We want to point out that for two of the 27 patient test cases considered here the corresponding publications, [35, 37], were previously curated into the QIAGEN KB, and support causal gene-disease relationships EP300 ➔ Rubinstein-Taybi syndrome, and NOTCH1 ➔ Adams-Oliver syndrome in the network. However, this does not introduce data circularity, since those two relationships are also each supported by more than 10 other independent literature findings. Findings from [35] and [37] could therefore simply be removed from the KB with no effect on our results.

Comparison analysis

Here, we compare PDR to Phenolyzer, a widely used tool to determine likely causal genes from observed phenotypes, which has also been shown to perform well compared to other, similar tools [7] (see Background section). In addition to phenotypes, Phenolyzer can also be provided with a set of target genes which will then be the only ones scored.
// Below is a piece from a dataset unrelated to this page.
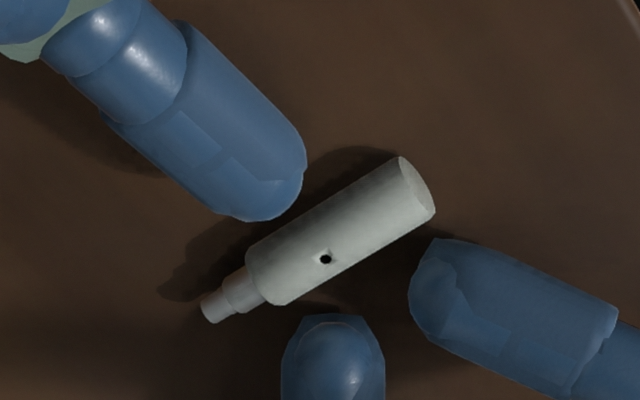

To carry out the comparison analysis, for each of the 27 patient cases described above, we determined the set of genes (including the known causal gene) that was used as input into the PDR algorithm within Ingenuity Variant Analysis (i.e. those genes that pass the preceding filter cascade), and used those genes as input into the Phenolyzer web interface [42] with default parameter settings.
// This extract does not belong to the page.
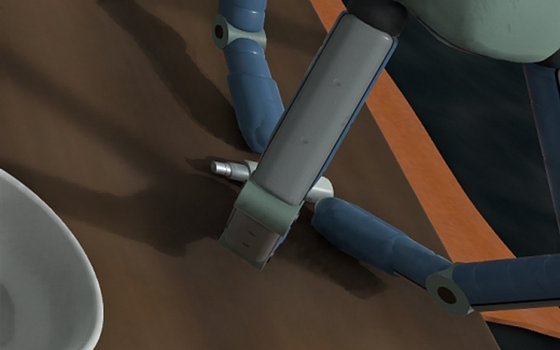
When directly entering phenotype terms from Additional file 2: Table S3 into Phenolyzer, on the average only 62% of them could be recognized directly. We therefore tried to map all provided phenotypes to corresponding HPO identifiers first in a pre-processing step (using also synonym mapping), before entering them into Phenolyzer, which on the average was successful for 92% of the input terms. For each of the 27 patient cases, we then determined the rank of the previously known causal gene, when all genes are ranked by score, for both PDR and Phenolyzer (for details see Additional file 2: Table S3). Figure 3 shows the result of the comparison analysis for causal genes ranked as top 1, top 5, and top 10. It is seen that, when only looking at top 1-ranking genes, about half of the causal genes are missed by both, PDR and Phenolyzer, with the remaining genes found either by both, PDR only, or Phenolyzer only in about equal proportions. For top 10-ranking genes, both PDR and Phenolyzer find the majority of causal genes, however, for causal genes only discovered by one of the tools, PDR is seen to have an advantage. In total, both tools recover 10 out of 27 genes as top-ranking, while PDR finds the causal gene in 22 out of 27 cases among the top 10, compared to 16 out of 27 for Phenolyzer.
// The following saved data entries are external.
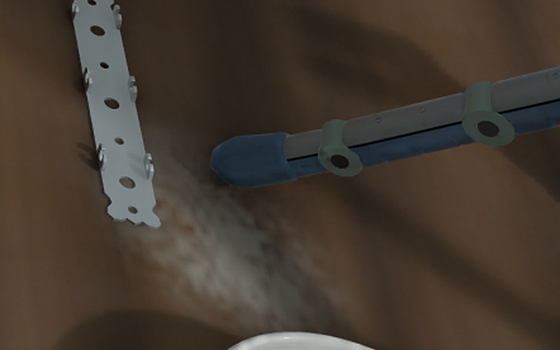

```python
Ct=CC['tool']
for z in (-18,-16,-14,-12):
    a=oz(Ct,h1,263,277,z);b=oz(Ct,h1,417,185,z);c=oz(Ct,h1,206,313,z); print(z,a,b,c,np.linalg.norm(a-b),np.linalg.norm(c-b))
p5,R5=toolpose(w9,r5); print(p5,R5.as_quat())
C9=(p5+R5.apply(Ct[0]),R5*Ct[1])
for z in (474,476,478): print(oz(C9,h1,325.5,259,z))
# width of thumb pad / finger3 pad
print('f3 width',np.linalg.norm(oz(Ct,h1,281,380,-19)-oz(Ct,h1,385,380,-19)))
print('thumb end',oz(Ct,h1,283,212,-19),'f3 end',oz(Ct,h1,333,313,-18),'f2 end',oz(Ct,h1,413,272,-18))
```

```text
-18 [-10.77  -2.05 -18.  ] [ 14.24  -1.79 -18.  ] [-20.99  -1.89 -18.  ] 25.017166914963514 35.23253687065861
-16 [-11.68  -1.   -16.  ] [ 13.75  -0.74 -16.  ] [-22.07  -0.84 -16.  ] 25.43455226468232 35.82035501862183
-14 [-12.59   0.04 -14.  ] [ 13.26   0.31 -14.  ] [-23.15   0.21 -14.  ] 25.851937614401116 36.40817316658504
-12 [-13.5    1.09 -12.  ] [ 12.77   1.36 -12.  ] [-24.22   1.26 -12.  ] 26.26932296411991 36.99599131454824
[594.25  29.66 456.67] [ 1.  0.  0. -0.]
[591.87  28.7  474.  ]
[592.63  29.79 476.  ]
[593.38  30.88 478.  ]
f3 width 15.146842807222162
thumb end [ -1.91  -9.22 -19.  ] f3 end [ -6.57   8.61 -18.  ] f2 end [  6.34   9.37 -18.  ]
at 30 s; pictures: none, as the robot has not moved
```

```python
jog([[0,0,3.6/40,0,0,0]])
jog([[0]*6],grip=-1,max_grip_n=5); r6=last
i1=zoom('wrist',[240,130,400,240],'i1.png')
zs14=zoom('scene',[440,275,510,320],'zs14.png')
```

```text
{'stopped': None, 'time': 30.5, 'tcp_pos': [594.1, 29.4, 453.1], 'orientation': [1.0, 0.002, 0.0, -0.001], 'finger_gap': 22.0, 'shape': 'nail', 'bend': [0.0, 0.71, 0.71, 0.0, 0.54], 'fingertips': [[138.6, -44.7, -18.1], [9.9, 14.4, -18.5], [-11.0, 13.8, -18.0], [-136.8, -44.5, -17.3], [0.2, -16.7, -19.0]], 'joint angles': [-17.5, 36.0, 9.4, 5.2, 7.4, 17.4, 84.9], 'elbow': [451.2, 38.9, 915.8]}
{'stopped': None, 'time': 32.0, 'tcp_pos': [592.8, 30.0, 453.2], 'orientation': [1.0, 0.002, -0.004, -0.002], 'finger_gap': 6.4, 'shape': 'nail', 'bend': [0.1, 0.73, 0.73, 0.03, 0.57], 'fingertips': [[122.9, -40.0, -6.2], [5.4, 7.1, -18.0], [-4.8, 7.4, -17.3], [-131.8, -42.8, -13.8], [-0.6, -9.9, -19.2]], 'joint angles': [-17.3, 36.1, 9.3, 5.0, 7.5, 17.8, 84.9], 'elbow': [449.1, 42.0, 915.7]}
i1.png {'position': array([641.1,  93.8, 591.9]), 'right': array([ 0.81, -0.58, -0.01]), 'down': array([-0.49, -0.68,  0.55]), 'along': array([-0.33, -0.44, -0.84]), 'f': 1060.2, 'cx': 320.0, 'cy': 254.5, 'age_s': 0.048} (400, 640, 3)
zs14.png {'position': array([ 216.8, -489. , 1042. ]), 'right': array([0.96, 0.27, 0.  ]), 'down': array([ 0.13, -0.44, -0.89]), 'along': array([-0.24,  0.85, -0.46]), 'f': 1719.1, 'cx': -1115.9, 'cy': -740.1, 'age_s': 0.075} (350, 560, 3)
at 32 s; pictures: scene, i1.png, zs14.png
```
When interpreting these results, it needs to be noted that the algorithms underlying both tools, while similar in mapping phenotypes to diseases and then to causal genes, differ in key aspects. PDR likely has the substantial advantage of relying on a powerful ontology and being able to “propagate” phenotype terms through a disease/phenotype hierarchy to find impacted diseases. Phenolyzer, on the other hand, expands its search space for disease-associated genes beyond known disease-gene associations from the literature (as PDR does) by employing gene-gene relationships like protein-protein binding. It is possible that we will implement a similar feature for PDR in the future.

Conclusions

The Phenotype-Driven Ranking filter (PDR) in Ingenuity Variant Analysis uses phenotypes to infer and rank matching diseases and enables prioritization of disease-causing variants and genes from whole genome and exome sequence data for individuals with genetic disorders. Apart from variant and gene prioritization, PDR can also be used as a diagnostic aid that enables fast and accurate disease prediction based on clinical signs and symptoms observed alongside genotype information. We demonstrate here that PDR performs well for a number of clinical cases where the causal gene was known previously, and also show how it compares to a representative existing tool.